4. You must add to your EDR

Every EDR comes with some detection logic built in. Some vendors even go as far as to have baselining period where the EDR normalizes for your environment (e.g., a process accessing LSASS may be normal in your environment while never happening at another company). While this is a great starting point, we can do more. The detection logic included by the vendor should only be seen as a starting point. It doesn’t understand the intricacies of your environment, the sensitivity of certain hosts or system groups, the strategically important pieces of your network, or specific concerns you may have. For that, we need to turn to detection engineering.

Historically, detection rules have been a game of whack-a-mole due to their precise nature. For example, a detection for Mimikatz, a tool used for extracting credentials from Windows systems, would consist of simply searching for processes called “mimikatz.exe.” This logic is trivial to bypass, if an attacker renames “mimikatz.exe” to “mimidogz.exe” for example and needed to be complimented with something more robust. Because EDR has such deep hooks into the operating system through its myriad sensors, we have all the data to find Mimikatz-esque behavior without needing to look for Mimikatz specifically.

If our detection logic looks for the core functionality of a given technique – such as opening a sufficiently privileged handle to lsass.exe and reading its memory — we can capture more than one variation of its implementation. This means that a single detection rule can supply coverage at the procedural level for Mimikatz and similar tools including SafetyKatz or Invoke-Mimikatz. This extensibility is a core functionality of every EDR worth buying today.

5. Test your EDR

How do you know that your EDR can detect the things that it says it does? How do you know that that holds true across all versions of the operating system, EDR agent, and policy configuration? Does it hold true across every host in your environment? Will that hold true next week and the week after? We must test our assumptions about our EDR so that we have full situational awareness and make meaningful approvements.

There are many ways to test detections with some being more specific than others. The first one that may come to mind is Red Teaming, which is a service designed to test your detections and exercise your incident response procedures. While this is a completely valid way to test your defenses, it doesn’t supply test coverage for all your detections and is only a point-in-time assessment.

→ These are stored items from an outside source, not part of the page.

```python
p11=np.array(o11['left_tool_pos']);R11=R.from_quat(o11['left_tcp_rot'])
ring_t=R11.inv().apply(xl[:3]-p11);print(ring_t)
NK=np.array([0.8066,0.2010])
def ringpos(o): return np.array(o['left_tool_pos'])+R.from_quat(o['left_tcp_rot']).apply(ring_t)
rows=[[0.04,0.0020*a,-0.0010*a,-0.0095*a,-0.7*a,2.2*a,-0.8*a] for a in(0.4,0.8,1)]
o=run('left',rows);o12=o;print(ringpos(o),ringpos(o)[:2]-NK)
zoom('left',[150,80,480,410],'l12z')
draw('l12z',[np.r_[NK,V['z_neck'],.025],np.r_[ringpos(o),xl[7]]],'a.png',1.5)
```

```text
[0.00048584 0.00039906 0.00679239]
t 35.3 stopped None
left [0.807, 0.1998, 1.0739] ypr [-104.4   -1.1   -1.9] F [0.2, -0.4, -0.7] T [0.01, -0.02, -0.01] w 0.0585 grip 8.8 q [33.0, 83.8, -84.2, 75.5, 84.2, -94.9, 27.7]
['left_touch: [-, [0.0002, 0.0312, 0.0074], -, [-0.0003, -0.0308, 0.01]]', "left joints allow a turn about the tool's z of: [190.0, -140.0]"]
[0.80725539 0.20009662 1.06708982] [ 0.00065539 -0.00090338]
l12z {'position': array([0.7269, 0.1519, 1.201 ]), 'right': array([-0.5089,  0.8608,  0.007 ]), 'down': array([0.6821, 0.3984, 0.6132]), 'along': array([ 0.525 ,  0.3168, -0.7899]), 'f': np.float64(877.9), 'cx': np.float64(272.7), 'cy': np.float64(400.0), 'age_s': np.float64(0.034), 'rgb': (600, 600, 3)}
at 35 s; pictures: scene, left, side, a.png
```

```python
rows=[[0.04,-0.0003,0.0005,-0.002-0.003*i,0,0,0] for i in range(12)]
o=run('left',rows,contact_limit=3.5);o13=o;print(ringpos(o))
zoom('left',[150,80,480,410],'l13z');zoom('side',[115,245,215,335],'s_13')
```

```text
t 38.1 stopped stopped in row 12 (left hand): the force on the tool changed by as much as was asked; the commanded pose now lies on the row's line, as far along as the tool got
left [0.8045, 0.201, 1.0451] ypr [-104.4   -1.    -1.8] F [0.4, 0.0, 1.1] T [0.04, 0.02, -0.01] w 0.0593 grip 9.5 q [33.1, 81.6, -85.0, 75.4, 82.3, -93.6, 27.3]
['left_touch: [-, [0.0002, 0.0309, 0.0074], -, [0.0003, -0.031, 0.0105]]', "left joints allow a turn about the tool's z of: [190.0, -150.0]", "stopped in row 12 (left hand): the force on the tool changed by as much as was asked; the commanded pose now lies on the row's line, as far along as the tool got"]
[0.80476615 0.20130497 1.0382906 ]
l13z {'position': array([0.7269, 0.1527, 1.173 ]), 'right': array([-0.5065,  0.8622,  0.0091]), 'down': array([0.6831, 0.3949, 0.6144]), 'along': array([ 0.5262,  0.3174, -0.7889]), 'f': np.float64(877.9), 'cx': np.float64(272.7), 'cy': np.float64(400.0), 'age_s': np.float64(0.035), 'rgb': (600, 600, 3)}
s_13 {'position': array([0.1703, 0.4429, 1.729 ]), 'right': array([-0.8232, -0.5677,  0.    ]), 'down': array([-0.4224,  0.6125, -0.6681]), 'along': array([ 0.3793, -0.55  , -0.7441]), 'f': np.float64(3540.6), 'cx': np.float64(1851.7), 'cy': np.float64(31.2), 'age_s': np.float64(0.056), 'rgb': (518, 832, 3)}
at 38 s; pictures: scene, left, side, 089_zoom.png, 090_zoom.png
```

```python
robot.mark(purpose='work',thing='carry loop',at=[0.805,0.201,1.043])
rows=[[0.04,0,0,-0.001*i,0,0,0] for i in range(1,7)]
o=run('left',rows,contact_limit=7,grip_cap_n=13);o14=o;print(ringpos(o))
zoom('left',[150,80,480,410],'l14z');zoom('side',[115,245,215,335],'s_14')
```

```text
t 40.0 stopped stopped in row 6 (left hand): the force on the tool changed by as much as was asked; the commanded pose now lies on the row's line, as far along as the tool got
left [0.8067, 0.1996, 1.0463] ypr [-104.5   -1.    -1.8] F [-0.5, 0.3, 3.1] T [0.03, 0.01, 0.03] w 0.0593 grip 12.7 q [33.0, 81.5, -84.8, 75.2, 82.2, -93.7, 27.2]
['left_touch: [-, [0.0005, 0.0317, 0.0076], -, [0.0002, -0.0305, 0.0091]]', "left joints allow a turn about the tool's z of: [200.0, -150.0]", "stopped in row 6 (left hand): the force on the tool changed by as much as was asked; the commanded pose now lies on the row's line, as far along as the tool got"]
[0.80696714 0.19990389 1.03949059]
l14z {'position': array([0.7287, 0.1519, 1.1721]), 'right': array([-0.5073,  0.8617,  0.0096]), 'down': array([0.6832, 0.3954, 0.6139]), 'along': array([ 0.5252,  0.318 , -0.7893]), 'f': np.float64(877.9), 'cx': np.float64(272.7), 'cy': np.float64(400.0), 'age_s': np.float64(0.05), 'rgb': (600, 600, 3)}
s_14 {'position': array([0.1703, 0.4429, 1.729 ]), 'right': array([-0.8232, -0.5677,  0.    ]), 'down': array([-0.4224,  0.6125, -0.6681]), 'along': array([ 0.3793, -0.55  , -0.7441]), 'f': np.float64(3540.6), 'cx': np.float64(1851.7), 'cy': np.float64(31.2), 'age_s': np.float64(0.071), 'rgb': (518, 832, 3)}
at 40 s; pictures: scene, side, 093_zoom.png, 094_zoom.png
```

Another style is “atomic” testing. This involves using tests specifically crafted to emulate some behavior (most commonly mapped to MITRE ATT&CK) to stimulate defenses in a calculated way so that the EDR can be evaluated more directly. The downside of this approach is that the quality of the test corpus is difficult to gauge, and most solutions aren’t designed continuously or at scale. These testing approaches both supply immense value to your security program by testing assumptions and exercising defenses. Regardless of which approach you prioritize, the most important piece is assessing the efficacy and robustness of your detections and improving any deficiencies found using the rich dataset provided by your EDR.